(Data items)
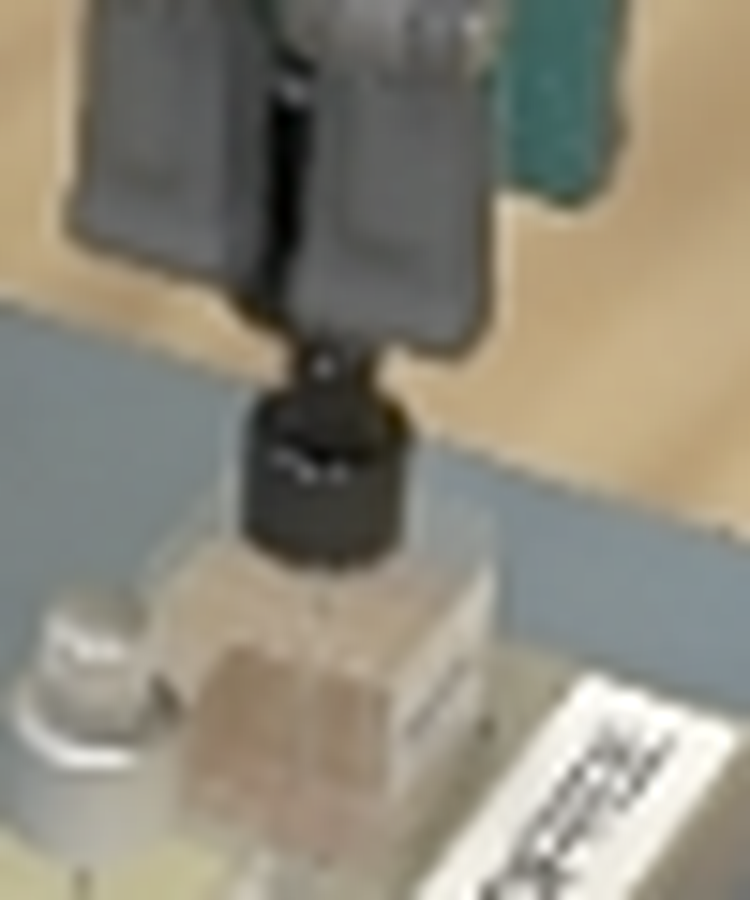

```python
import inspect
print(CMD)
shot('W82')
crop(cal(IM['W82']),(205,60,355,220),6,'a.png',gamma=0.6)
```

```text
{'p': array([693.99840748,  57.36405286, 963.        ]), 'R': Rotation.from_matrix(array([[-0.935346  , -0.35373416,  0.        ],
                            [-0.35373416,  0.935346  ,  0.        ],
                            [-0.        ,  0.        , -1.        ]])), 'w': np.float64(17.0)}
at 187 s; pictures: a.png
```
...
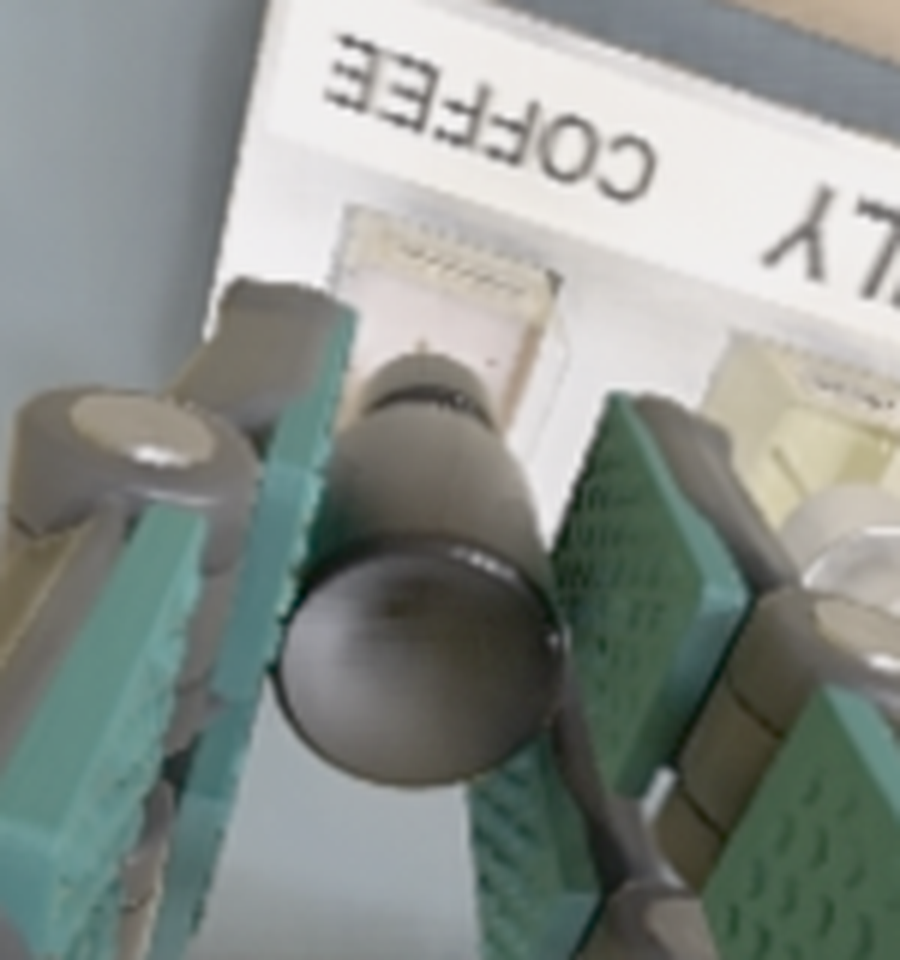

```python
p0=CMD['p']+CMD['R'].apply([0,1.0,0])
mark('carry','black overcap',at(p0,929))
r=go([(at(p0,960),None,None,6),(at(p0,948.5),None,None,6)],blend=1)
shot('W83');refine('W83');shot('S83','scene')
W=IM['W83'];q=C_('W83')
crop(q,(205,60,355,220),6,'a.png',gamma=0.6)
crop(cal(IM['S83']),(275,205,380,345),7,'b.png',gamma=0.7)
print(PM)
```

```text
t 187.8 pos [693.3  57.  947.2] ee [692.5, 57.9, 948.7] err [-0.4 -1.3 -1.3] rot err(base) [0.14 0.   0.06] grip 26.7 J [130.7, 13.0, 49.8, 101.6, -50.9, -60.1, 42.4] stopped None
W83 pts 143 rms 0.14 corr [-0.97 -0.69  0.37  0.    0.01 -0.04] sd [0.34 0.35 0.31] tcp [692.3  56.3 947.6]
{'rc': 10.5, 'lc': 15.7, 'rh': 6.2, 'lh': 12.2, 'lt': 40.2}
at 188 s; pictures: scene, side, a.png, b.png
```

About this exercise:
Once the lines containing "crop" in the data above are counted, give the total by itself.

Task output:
3